There are some limitations to consider. First, pulse oximetry was not measured before or during intubation while the mouth was held open. While we cannot comment on the SpO₂ levels during that short period, no cases of hypoxemia were observed when the pulse oximeter was applied, immediately after intubation. Second, spontaneous ventilation was assessed with ETCO₂. Further information such as tidal volume would improve the analysis of the ventilatory effects of rocuronium. Third, we evaluated the effects of rocuronium in cats receiving ketamine/midazolam. It is possible that the results would vary if other induction agents are used. Lastly, the quality of intubating conditions was assessed with a subjective score. This score is commonly used to assess intubation in people. To reduce variability, only one investigator, unaware of treatment allocation, scored the larynx.

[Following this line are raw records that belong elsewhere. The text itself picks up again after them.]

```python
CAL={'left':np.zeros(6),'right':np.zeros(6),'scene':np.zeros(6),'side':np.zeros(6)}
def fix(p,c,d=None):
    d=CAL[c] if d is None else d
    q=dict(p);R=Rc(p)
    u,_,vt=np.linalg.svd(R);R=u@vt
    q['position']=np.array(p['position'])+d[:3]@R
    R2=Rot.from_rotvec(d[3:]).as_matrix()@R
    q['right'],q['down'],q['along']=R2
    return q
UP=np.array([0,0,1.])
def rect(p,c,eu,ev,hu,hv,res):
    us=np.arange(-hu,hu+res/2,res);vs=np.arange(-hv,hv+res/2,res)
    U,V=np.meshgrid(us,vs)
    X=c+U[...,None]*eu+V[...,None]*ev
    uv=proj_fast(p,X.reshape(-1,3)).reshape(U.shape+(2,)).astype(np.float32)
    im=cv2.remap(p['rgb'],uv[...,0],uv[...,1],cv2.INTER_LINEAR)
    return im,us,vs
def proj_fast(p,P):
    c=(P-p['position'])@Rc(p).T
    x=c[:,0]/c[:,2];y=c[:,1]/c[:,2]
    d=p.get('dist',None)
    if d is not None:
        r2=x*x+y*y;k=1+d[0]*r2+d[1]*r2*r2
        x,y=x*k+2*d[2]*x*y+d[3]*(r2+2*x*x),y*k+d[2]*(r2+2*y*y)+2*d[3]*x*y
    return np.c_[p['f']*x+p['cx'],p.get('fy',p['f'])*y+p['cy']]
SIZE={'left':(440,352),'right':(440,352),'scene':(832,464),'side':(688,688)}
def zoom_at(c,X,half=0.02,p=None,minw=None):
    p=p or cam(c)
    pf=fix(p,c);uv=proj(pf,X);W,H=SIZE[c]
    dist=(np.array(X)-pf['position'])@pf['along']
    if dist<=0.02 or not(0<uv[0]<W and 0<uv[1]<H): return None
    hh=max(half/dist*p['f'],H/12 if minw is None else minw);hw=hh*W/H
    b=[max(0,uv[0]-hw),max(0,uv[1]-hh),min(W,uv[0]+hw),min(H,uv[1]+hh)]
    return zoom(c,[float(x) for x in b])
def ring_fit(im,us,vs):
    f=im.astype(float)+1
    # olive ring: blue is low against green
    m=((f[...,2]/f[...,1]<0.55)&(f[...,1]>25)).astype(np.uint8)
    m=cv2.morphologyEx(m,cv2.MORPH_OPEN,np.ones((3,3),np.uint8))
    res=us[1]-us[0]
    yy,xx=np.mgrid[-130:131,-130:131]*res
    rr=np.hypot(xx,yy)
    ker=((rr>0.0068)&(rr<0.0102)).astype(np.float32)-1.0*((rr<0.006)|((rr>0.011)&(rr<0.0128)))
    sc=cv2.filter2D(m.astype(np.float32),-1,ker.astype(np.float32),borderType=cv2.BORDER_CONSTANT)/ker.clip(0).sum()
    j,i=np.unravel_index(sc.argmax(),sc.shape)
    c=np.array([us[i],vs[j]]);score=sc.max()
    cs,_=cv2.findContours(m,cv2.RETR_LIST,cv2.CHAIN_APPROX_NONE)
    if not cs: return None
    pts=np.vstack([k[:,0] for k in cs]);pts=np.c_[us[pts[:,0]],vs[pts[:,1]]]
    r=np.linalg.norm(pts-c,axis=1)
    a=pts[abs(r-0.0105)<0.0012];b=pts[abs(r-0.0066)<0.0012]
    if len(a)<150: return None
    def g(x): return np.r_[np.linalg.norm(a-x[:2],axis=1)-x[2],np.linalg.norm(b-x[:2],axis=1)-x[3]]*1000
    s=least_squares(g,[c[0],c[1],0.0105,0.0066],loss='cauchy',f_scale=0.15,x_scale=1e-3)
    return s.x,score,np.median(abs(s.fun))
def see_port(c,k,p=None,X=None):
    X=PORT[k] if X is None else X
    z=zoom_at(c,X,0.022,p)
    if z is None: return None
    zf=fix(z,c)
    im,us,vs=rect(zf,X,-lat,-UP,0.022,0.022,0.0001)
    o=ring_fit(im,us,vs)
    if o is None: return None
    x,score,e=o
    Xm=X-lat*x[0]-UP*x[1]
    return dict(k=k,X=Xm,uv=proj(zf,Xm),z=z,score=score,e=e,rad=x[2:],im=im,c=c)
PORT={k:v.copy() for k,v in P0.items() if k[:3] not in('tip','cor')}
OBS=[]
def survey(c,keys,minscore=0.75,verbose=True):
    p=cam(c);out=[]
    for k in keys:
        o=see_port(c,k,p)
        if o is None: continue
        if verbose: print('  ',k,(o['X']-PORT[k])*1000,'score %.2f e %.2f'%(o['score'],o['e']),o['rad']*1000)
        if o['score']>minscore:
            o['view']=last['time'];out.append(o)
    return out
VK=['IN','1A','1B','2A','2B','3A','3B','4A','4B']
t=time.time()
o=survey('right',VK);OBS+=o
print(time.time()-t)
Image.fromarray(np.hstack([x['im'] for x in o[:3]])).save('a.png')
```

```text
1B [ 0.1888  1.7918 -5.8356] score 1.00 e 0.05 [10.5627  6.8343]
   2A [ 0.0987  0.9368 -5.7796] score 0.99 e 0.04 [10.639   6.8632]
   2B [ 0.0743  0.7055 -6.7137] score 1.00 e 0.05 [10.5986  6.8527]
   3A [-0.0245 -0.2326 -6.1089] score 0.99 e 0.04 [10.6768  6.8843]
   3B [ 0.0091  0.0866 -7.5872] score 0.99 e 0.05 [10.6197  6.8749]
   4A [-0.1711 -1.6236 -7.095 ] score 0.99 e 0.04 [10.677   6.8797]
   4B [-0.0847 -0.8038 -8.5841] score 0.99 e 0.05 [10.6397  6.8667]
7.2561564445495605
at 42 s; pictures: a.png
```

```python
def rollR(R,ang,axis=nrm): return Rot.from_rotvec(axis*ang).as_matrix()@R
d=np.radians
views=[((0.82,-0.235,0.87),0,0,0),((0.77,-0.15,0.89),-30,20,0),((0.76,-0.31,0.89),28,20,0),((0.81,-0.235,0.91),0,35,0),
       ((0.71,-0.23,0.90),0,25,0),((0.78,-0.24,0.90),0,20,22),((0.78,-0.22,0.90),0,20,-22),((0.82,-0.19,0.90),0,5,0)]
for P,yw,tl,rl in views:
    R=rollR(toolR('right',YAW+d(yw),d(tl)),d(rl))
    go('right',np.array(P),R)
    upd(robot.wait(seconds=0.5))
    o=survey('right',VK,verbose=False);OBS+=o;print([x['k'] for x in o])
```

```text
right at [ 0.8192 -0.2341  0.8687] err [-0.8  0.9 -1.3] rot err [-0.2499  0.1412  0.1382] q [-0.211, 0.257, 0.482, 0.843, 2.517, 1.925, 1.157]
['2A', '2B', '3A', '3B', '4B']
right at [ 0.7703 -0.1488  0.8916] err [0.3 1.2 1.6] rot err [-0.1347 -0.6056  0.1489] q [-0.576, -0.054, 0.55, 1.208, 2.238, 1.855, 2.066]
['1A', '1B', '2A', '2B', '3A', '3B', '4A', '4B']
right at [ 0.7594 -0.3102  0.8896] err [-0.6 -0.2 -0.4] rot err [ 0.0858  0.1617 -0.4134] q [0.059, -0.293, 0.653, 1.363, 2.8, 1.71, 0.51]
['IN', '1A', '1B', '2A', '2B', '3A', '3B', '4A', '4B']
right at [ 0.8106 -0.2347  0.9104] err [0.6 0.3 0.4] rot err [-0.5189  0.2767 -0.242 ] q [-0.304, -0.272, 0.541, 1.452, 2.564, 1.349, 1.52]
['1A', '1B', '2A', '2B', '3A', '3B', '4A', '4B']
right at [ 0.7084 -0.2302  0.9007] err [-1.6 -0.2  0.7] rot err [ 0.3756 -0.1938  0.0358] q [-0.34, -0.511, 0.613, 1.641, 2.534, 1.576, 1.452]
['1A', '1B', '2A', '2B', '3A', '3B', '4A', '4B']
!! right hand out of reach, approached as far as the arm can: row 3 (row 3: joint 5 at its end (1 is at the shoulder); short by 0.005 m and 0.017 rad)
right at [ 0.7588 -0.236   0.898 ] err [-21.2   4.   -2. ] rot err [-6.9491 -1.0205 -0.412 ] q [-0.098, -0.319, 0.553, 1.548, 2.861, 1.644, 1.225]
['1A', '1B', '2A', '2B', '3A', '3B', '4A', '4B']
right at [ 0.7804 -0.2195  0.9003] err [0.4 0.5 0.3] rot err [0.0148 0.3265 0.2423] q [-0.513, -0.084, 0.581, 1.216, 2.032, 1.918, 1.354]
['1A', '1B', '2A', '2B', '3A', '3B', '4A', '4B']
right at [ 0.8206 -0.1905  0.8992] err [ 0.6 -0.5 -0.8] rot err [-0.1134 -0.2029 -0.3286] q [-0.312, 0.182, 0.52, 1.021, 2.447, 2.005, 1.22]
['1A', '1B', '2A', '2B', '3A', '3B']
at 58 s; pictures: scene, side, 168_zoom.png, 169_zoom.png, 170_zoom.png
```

In addition, we added other measurable outcomes such as time to intubation and number of attempts to increase the validity of our observations.

Conclusions

Rocuronium 0.3 mg/kg IV improves intubating conditions and reduces the time and number of attempts to intubate when compared with no treatment, with only a short period of apnea. Apnea requiring PPV may occur during induction of anesthesia even if rocuronium is omitted.